Bodhisattva in Training

October 23, 2011 Uncategorized

Continuous Integration Principles–Task Size Rules

Principles are those kinda things that you don’t have to believe in for them to exist.  For that matter they will still push you around without your consent.  I have never seen a set of Continuous Integration (CI) principles so I thought that I could share the ones that I have found through out my career.  The first one I elect to share is on task size…


Below is a loop diagram that shows some of the forces and effects task size can exert on CI.  If you have never seen a loop diagram before you can read this diagram by ideas relating to each other either in the same way or in the oppisite way.

As task size increases changeset size will increase as well.  People tend to commit changes when they have completed a task.

As changeset size increases so does the average time to fix a build.  When a build breaks and the changeset size was small it is generally easy to know what went wrong and fix it.  If the changeset size was large there are more things to suspect, investigate, and debug.  This takes longer.

As the average time to fix a broken build increases the build availability decreases.  This is assuming that you don’t allow committing changes to a broken build…the more often you have hard to fix builds the less available the build will be.

As the build is less available the changeset size will increase.  This is because developers will continue working while the build is not available, thus increasing the size of their changesets.

As changeset size increases the build stability will decrease. This is because the build breaks more often with large changesets than small changesets.

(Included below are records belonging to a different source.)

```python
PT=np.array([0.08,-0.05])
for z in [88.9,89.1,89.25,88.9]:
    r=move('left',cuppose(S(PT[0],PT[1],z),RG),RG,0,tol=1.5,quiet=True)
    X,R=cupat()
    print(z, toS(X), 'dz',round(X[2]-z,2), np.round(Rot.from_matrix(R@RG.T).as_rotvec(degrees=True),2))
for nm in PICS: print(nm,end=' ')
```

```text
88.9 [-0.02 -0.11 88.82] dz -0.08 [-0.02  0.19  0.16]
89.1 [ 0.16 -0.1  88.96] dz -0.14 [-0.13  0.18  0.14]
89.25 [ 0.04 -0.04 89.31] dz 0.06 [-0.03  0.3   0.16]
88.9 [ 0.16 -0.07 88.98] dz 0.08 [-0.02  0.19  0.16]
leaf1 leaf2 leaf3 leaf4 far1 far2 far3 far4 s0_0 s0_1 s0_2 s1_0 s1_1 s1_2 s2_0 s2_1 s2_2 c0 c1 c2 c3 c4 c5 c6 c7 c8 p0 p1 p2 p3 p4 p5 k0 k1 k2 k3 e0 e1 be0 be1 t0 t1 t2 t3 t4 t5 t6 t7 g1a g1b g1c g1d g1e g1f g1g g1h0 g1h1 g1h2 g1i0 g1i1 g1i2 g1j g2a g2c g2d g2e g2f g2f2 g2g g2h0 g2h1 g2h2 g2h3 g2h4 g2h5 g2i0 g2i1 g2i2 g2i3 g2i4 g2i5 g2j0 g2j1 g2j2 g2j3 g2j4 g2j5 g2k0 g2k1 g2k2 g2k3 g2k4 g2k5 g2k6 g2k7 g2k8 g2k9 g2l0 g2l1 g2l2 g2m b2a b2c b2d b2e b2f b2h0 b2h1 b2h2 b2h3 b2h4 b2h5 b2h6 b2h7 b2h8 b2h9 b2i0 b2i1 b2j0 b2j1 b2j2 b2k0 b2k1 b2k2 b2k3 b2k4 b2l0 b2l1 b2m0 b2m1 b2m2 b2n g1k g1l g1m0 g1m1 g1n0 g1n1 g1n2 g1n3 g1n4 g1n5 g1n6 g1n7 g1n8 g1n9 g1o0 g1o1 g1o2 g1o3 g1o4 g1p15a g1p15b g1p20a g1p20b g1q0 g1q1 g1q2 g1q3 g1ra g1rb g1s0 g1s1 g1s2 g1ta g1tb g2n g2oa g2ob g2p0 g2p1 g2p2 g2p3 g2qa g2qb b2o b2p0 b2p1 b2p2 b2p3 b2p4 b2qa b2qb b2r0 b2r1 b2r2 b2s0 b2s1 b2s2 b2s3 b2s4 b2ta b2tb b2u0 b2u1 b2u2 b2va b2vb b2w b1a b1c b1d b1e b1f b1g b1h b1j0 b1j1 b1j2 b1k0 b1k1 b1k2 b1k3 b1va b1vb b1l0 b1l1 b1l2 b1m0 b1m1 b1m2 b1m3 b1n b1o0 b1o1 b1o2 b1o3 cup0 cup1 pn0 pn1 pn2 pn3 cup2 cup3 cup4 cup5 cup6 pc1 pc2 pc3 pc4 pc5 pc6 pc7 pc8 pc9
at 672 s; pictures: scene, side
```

As build stability decreases the development environment tractability will decrease.  It is more difficult to work on a codeline that is unstable than a stable codeline.

As the environment tractability decreases the rate of change to the codeline will decrease.  Again it is more difficult to work on an unstable codebase.

As the rate of change decreases there will be less broken builds.  If you have a high rate of change you will have more broken builds.

As the number of broken builds increases the build availability will decrease.


I don’t mean to show this loop diagram as a standalone or complete system.  There are other forces that can come into play here to address the number of build breaks, how long it takes to fix a broken build, or even isolating build breaks.  These are important.  But they are not the core system.  This is the core system and the root input affecting the system’s output is the size of tasks.  If people are working with small tasks they will break the build far less often and when they do it will be easy to fix.  If people are working with large tasks they will break the build often and when they do it will be difficult to fix.  From what I have seen it works best when one or more small tasks can be completed in a day.  You will need to figure out what works on your project. 

You can also add to this diagram mitigating forces such as a precommit developer build to help control the number of broken builds.

P.S. If you are having a hard time getting task sizes down maybe you should draw a loop diagram of the forces at play keeping task sizes large on your project.

4 to “Continuous Integration Principles–Task Size Rules”


  1. […] Continuous Integration Principles–Task Size Rules has a diagram that seems about right — even if I haven’t really thought about it in great depth. […]

  1. A Smattering of Selenium #72 « Official Selenium Blog says...

    […] Continuous Integration Principles–Task Size Rules has a diagram that seems about right — even if I haven’t really thought about it in great depth. […]

  2. Kelly Summerlin says...

    The main fault I have with this diagram (and this thinking) is that there is only one build. CI is about integrating my code with other developer’s code, not about getting a build out there for QA. This means you need at least two builds. One build that is truly continuous on a build server meant to validate my code and your code as well as my tests and your tests work correctly when integrated. That build should never really “available” to anyone.

    A QA build on the other hand should integrate only things we know build correctly and have 100% passing tests (unit, integration tests). That build should theoretically always be available. But when that build is unavailable, it can be very hard to determine why it is unavailable, especially when the CI build is all green.

  3. Kelly Summerlin says...

    After reviewing your diagram again, I think I need to restate my previous comments. Your diagram seems to take the point that the CI build being broken causes stress and that stress is greater with larger change sets — which is absolutely true.

    Having worked with teams that are both very diligent about not breaking the build and teams that break the build about four or five times a day, I have become a proponent of separating the code that has yet to go through a green bar CI build. This means that code in the main branch has at least gotten past the CI gatekeeper. Code that breaks the CI doesn’t affect every other developer on the team, only the person(s) that checked in the breaking code. This usually means pulling from one branch and pushing to another CI branch (in git terms). The CI build is then responsible for pushing green bar change sets out to the main branch. Takes a little more discipline though.